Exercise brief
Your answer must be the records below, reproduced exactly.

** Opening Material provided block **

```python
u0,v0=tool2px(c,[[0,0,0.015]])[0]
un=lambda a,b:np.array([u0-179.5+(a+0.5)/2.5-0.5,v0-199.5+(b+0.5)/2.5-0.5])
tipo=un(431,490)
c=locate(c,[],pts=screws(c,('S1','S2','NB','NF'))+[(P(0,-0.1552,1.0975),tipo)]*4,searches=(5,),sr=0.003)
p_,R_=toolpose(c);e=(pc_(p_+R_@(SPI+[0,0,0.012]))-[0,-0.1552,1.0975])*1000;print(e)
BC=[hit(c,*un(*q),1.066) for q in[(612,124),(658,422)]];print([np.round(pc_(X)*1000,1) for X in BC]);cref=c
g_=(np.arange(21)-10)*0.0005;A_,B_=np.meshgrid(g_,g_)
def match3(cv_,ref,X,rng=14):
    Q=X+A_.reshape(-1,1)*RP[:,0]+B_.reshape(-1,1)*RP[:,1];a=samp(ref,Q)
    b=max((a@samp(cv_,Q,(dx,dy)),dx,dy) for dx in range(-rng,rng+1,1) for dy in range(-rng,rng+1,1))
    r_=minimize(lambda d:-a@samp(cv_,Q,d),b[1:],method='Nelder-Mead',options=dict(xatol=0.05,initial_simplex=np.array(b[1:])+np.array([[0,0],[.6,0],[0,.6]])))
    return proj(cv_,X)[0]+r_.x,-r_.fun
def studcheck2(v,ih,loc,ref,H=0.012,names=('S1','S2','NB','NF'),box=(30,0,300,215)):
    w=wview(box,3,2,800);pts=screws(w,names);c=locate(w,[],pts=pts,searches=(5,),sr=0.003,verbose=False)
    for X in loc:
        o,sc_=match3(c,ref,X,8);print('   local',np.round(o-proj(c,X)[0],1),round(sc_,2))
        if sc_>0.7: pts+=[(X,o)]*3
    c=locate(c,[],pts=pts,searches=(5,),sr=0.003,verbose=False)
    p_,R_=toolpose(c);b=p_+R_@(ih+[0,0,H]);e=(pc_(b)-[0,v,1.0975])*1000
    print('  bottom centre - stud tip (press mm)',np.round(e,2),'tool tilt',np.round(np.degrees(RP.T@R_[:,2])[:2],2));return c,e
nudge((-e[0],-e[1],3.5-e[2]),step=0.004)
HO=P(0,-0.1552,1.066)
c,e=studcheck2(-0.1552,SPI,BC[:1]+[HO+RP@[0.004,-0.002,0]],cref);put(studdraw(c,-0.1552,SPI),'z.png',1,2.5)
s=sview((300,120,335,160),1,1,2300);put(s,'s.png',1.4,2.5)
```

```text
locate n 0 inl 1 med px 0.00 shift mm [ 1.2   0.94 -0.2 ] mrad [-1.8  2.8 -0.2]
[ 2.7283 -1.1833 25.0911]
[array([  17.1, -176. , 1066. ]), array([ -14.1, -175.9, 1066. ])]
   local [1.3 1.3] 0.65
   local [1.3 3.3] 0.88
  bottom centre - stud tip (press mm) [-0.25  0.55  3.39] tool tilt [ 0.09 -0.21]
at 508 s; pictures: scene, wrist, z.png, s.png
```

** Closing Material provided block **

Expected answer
```python
u0,v0=tool2px(c,[[0,0,0.015]])[0]
un=lambda a,b:np.array([u0-179.5+(a+0.5)/2.5-0.5,v0-199.5+(b+0.5)/2.5-0.5])
tipo=un(431,490)
c=locate(c,[],pts=screws(c,('S1','S2','NB','NF'))+[(P(0,-0.1552,1.0975),tipo)]*4,searches=(5,),sr=0.003)
p_,R_=toolpose(c);e=(pc_(p_+R_@(SPI+[0,0,0.012]))-[0,-0.1552,1.0975])*1000;print(e)
BC=[hit(c,*un(*q),1.066) for q in[(612,124),(658,422)]];print([np.round(pc_(X)*1000,1) for X in BC]);cref=c
g_=(np.arange(21)-10)*0.0005;A_,B_=np.meshgrid(g_,g_)
def match3(cv_,ref,X,rng=14):
    Q=X+A_.reshape(-1,1)*RP[:,0]+B_.reshape(-1,1)*RP[:,1];a=samp(ref,Q)
    b=max((a@samp(cv_,Q,(dx,dy)),dx,dy) for dx in range(-rng,rng+1,1) for dy in range(-rng,rng+1,1))
    r_=minimize(lambda d:-a@samp(cv_,Q,d),b[1:],method='Nelder-Mead',options=dict(xatol=0.05,initial_simplex=np.array(b[1:])+np.array([[0,0],[.6,0],[0,.6]])))
    return proj(cv_,X)[0]+r_.x,-r_.fun
def studcheck2(v,ih,loc,ref,H=0.012,names=('S1','S2','NB','NF'),box=(30,0,300,215)):
    w=wview(box,3,2,800);pts=screws(w,names);c=locate(w,[],pts=pts,searches=(5,),sr=0.003,verbose=False)
    for X in loc:
        o,sc_=match3(c,ref,X,8);print('   local',np.round(o-proj(c,X)[0],1),round(sc_,2))
        if sc_>0.7: pts+=[(X,o)]*3
    c=locate(c,[],pts=pts,searches=(5,),sr=0.003,verbose=False)
    p_,R_=toolpose(c);b=p_+R_@(ih+[0,0,H]);e=(pc_(b)-[0,v,1.0975])*1000
    print('  bottom centre - stud tip (press mm)',np.round(e,2),'tool tilt',np.round(np.degrees(RP.T@R_[:,2])[:2],2));return c,e
nudge((-e[0],-e[1],3.5-e[2]),step=0.004)
HO=P(0,-0.1552,1.066)
c,e=studcheck2(-0.1552,SPI,BC[:1]+[HO+RP@[0.004,-0.002,0]],cref);put(studdraw(c,-0.1552,SPI),'z.png',1,2.5)
s=sview((300,120,335,160),1,1,2300);put(s,'s.png',1.4,2.5)
```

```text
locate n 0 inl 1 med px 0.00 shift mm [ 1.2   0.94 -0.2 ] mrad [-1.8  2.8 -0.2]
[ 2.7283 -1.1833 25.0911]
[array([  17.1, -176. , 1066. ]), array([ -14.1, -175.9, 1066. ])]
   local [1.3 1.3] 0.65
   local [1.3 3.3] 0.88
  bottom centre - stud tip (press mm) [-0.25  0.55  3.39] tool tilt [ 0.09 -0.21]
at 508 s; pictures: scene, wrist, z.png, s.png
```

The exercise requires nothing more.